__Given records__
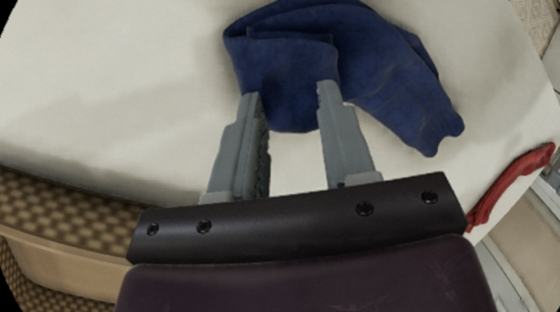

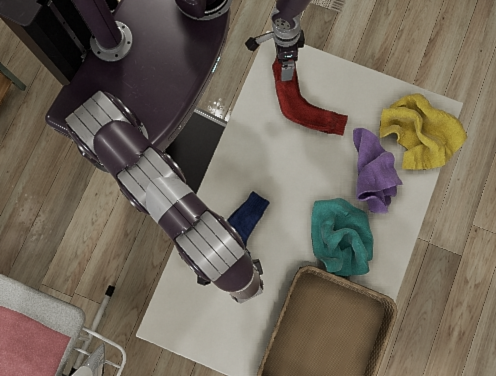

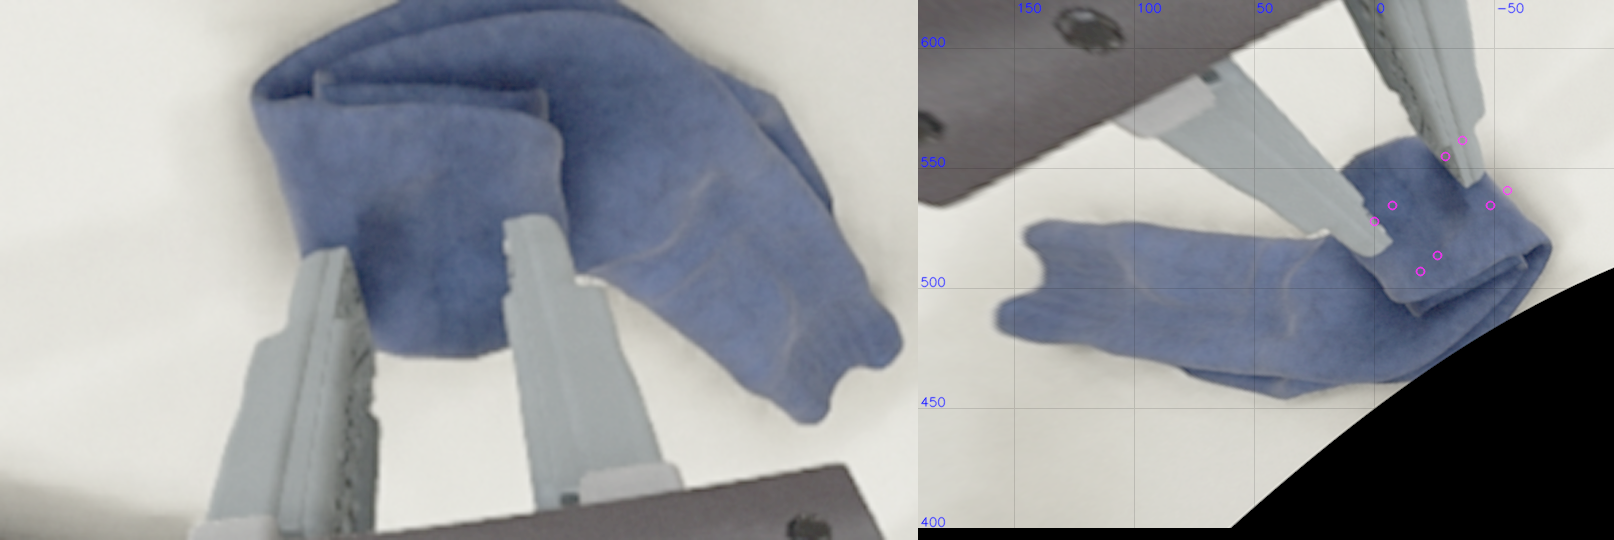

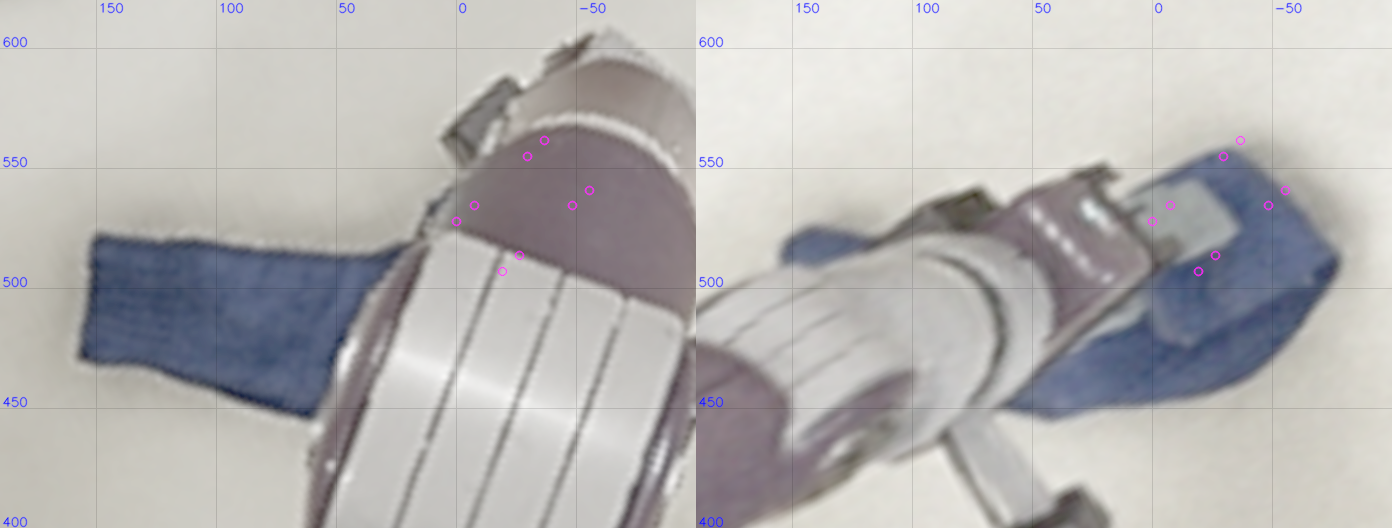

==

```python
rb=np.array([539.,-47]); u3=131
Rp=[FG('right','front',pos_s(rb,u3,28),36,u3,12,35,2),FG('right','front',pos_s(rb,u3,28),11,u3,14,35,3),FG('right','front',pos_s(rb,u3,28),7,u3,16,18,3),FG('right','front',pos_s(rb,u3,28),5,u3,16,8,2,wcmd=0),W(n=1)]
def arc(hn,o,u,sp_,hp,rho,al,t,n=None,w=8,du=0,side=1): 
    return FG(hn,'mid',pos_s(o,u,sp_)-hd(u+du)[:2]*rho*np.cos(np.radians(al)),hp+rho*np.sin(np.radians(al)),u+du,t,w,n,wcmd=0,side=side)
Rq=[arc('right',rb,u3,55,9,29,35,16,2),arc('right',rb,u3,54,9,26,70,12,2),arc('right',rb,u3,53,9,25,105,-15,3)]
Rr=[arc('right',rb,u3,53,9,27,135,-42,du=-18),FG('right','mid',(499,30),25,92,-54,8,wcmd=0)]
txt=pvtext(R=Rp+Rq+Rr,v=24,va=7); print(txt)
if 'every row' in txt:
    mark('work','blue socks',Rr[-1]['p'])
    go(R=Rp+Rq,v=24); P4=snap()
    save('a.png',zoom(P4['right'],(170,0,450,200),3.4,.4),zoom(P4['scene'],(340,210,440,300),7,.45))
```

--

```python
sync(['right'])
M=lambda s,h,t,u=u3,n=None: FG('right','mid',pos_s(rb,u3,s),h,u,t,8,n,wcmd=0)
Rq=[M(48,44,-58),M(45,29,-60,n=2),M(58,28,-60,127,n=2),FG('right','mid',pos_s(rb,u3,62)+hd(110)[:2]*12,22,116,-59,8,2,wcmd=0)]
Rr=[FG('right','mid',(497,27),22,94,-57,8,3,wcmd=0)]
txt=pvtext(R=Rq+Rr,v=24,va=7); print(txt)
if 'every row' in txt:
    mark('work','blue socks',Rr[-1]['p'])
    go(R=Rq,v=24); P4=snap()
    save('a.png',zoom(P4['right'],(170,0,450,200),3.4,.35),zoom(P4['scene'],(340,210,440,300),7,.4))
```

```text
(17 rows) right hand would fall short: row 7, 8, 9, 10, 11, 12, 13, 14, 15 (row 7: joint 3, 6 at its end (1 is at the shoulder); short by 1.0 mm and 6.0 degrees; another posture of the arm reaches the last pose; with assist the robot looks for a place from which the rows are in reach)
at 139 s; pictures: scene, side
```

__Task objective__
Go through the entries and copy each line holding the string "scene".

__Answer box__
    save('a.png',zoom(P4['right'],(170,0,450,200),3.4,.4),zoom(P4['scene'],(340,210,440,300),7,.45))
    save('a.png',zoom(P4['right'],(170,0,450,200),3.4,.35),zoom(P4['scene'],(340,210,440,300),7,.4))
at 139 s; pictures: scene, side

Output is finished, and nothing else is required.